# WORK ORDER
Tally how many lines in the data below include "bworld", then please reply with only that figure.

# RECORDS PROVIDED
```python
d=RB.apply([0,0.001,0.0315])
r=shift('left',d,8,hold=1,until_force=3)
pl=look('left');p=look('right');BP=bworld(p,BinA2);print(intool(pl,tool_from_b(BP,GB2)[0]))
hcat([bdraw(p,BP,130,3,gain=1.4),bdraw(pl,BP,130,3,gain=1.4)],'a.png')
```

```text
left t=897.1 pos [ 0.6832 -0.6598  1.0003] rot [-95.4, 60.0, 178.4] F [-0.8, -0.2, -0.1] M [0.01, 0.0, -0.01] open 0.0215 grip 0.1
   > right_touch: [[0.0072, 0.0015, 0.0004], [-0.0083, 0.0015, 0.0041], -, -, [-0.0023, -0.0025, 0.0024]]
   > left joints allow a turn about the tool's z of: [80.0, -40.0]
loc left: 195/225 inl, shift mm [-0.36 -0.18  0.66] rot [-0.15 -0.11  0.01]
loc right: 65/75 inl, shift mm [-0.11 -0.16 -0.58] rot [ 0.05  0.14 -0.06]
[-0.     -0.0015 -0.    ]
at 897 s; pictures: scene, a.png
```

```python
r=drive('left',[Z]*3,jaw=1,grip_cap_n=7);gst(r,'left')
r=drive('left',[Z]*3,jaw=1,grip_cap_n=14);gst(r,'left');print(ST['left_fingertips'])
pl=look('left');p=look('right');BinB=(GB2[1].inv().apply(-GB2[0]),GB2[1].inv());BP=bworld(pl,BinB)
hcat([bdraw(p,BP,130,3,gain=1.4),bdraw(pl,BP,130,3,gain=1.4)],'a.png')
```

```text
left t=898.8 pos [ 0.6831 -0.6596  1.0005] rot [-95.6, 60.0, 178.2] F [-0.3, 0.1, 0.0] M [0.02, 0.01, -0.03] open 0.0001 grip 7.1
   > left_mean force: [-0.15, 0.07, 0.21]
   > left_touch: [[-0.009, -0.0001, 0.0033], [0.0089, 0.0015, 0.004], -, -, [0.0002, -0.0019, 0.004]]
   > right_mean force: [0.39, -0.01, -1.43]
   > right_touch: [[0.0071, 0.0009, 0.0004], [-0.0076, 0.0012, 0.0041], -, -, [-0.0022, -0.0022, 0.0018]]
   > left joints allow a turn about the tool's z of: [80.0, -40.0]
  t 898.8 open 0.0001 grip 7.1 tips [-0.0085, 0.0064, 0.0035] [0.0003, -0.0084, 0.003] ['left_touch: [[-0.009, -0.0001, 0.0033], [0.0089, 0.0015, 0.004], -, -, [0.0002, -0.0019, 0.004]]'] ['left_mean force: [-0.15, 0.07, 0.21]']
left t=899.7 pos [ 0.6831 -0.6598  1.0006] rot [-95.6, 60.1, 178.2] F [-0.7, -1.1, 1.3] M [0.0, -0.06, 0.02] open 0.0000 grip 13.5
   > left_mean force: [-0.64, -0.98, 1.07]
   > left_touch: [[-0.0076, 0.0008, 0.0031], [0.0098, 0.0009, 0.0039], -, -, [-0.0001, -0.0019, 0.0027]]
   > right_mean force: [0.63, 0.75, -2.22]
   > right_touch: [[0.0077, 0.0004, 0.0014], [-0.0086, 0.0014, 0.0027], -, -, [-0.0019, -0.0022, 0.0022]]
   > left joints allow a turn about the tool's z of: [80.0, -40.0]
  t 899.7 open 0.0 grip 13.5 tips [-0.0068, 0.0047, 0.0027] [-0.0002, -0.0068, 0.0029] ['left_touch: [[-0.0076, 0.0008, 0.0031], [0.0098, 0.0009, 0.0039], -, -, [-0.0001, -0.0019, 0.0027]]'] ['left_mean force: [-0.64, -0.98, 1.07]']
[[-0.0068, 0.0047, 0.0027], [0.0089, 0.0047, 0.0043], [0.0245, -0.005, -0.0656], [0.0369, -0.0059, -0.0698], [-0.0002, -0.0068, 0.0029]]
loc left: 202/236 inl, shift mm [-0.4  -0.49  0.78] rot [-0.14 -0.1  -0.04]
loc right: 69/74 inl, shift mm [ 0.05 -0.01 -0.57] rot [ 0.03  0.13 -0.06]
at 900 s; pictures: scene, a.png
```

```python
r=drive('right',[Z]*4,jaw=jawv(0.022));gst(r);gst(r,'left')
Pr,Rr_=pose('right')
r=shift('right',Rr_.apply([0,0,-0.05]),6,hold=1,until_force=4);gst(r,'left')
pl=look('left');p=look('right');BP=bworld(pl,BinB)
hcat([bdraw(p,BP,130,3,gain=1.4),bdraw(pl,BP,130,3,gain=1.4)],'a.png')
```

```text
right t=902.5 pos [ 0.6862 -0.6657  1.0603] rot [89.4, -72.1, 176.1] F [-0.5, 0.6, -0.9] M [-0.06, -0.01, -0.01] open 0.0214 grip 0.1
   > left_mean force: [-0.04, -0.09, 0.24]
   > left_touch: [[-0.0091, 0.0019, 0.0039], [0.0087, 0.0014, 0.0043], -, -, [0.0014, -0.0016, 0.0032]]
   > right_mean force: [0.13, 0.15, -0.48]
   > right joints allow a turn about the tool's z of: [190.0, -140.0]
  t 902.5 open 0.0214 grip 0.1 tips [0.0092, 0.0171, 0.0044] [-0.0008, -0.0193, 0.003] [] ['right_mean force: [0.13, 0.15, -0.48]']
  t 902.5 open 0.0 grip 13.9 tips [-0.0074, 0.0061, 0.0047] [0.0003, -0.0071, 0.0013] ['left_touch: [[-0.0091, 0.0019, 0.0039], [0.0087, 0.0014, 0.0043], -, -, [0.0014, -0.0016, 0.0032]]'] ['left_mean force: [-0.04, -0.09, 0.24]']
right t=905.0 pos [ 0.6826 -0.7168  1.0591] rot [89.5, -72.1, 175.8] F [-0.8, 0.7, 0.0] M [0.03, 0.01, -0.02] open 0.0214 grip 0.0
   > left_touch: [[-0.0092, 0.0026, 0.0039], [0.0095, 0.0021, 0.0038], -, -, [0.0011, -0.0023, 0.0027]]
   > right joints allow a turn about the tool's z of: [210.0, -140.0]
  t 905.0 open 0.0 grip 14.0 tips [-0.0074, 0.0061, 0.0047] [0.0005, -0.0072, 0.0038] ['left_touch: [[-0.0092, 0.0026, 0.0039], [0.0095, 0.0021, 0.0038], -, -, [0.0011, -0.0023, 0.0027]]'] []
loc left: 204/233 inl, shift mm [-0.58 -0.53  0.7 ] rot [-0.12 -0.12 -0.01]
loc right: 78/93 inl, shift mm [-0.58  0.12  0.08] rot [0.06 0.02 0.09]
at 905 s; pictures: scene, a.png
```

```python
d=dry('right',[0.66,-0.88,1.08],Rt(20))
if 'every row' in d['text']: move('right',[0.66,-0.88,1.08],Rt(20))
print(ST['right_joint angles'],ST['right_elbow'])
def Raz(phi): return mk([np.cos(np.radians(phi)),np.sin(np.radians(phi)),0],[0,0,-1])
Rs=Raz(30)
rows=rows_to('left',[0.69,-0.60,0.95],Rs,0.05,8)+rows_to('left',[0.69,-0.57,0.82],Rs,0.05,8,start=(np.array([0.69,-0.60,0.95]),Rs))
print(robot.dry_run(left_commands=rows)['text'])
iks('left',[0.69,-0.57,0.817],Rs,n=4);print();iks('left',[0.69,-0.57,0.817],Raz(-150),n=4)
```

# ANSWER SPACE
3